My visitor, for a moment, screwed her parasol into my carpet. “He grows bigger every day.”
“So do you!” I laughed as she went off.
That girl at Wimbledon, on the Thursday afternoon, more than justified my apprehensions. I recognised fully now the cause of the agitation she had produced in me from the first—the faint foreknowledge that there was something very stiff I should have to do for her. I felt more than ever committed to my fate as, standing before her in the big drawing-room where they had tactfully left us to ourselves, I tried with a smile to string together the pearls of lucidity which, from her chair, she successively tossed me. Pale and bright, in her monotonous mourning, she was an image of intelligent purpose, of the passion of duty; but I asked myself whether any girl had ever had so charming an instinct as that which permitted her to laugh out, as for the joy of her difficulty, into the priggish old room. This remarkable young woman could be earnest without being solemn, and at moments when I ought doubtless to have cursed her obstinacy I found myself watching the unstudied play of her eyebrows or the recurrence of a singularly intense whiteness produced by the parting of her lips. These aberrations, I hasten to add, didn’t prevent my learning soon enough why she had wished to see me. Her reason for this was as distinct as her beauty: it was to make me explain what I had meant, on the occasion of our first meeting, by Mr. Saltram’s want of dignity. It wasn’t that she couldn’t imagine, but she desired it there from my lips. What she really desired of course was to know whether there was worse about him than what she had found out for herself. She hadn’t been a month so much in the house with him without discovering that he wasn’t a man of monumental bronze.
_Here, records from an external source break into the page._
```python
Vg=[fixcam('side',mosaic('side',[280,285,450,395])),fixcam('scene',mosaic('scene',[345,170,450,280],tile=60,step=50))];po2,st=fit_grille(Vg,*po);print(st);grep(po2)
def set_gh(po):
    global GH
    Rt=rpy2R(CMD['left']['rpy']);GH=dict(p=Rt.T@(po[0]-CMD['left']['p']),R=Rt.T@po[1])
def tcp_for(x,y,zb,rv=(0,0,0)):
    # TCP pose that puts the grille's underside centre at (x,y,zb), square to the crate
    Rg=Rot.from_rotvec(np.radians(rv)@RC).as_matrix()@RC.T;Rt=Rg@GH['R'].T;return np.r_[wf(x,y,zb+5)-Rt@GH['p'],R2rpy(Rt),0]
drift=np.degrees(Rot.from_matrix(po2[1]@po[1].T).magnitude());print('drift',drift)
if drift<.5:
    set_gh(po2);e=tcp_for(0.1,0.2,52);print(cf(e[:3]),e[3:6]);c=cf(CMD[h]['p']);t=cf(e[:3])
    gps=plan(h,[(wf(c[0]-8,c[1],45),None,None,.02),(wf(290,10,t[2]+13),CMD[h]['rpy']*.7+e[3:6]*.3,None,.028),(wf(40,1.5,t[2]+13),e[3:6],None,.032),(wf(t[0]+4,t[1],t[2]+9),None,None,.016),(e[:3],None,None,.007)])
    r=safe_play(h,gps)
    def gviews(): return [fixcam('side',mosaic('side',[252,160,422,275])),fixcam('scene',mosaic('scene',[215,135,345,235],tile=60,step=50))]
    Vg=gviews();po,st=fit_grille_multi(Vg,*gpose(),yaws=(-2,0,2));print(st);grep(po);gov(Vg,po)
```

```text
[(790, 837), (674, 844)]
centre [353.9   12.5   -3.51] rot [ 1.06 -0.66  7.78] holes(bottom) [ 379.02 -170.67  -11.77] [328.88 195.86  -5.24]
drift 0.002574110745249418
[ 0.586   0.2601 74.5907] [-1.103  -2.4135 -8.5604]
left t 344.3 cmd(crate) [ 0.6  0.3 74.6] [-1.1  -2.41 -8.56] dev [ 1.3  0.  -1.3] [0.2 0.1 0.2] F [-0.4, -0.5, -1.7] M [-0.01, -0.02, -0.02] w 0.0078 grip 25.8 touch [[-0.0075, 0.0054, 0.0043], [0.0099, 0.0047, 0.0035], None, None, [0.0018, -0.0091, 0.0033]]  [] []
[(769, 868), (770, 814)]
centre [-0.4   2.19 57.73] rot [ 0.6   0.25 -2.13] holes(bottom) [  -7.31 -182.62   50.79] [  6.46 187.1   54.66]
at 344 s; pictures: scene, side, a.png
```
He was like a jelly minus its mould, he had to be embanked; and that was precisely the source of her interest in him and the ground of her project. She put her project boldly before me: there it stood in its preposterous beauty. She was as willing to take the humorous view of it as I could be: the only difference was that for her the humorous view of a thing wasn’t necessarily prohibitive, wasn’t paralysing.
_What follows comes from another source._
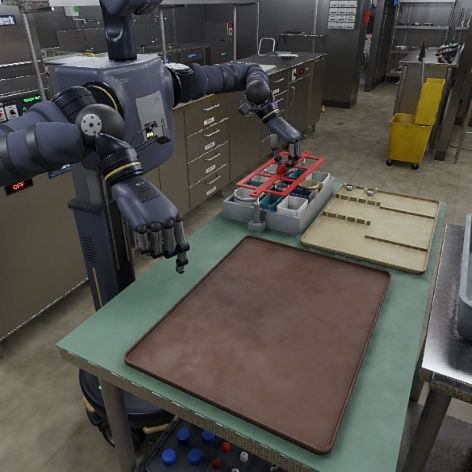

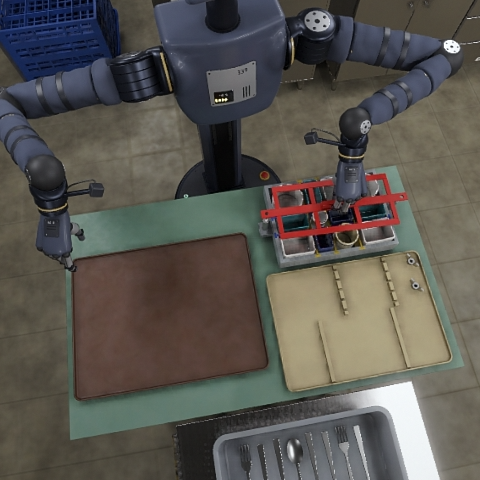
Moreover she professed that she couldn’t discuss with me the primary question—the moral obligation: that was in her own breast. There were things she couldn’t go into—injunctions, impressions she had received. They were a part of the closest intimacy of her intercourse with her aunt, they were absolutely clear to her; and on questions of delicacy, the interpretation of a fidelity, of a promise, one had always in the last resort to make up one’s mind for one’s self. It was the idea of the application to the particular case, such a splendid one at last, that troubled her, and she admitted that it stirred very deep things. She didn’t pretend that such a responsibility was a simple matter; if ithadbeen she wouldn’t have attempted to saddle me with any portion of it. The Mulvilles were sympathy itself, but were they absolutely candid? Could they indeed be, in their position—would it even have been to be desired? Yes, she had sent for me to ask no less than that of me—whether there was anything dreadful kept back. She made no allusion whatever to George Gravener—I thought her silence the only good taste and her gaiety perhaps a part of the very anxiety of that discretion, the effect of a determination that people shouldn’t know from herself that her relations with the man she was to marry were strained. All the weight, however, that she left me to throw was a sufficient implication of the weighthehad thrown in vain. Oh she knew the question of character was immense, and that one couldn’t entertain any plan for making merit comfortable without running the gauntlet of that terrible procession of interrogation-points which, like a young ladies’ school out for a walk, hooked their uniform noses at the tail of governess Conduct. But were we absolutely to hold that there was never, never, never an exception, never, never, never an occasion for liberal acceptance, for clever charity, for suspended pedantry—for letting one side, in short, outbalance another? When Miss Anvoy threw off this appeal I could have embraced her for so delightfully emphasising her unlikeness to Mrs. Saltram. “Why not have the courage of one’s forgiveness,” she asked, “as well as the enthusiasm of one’s adhesion?”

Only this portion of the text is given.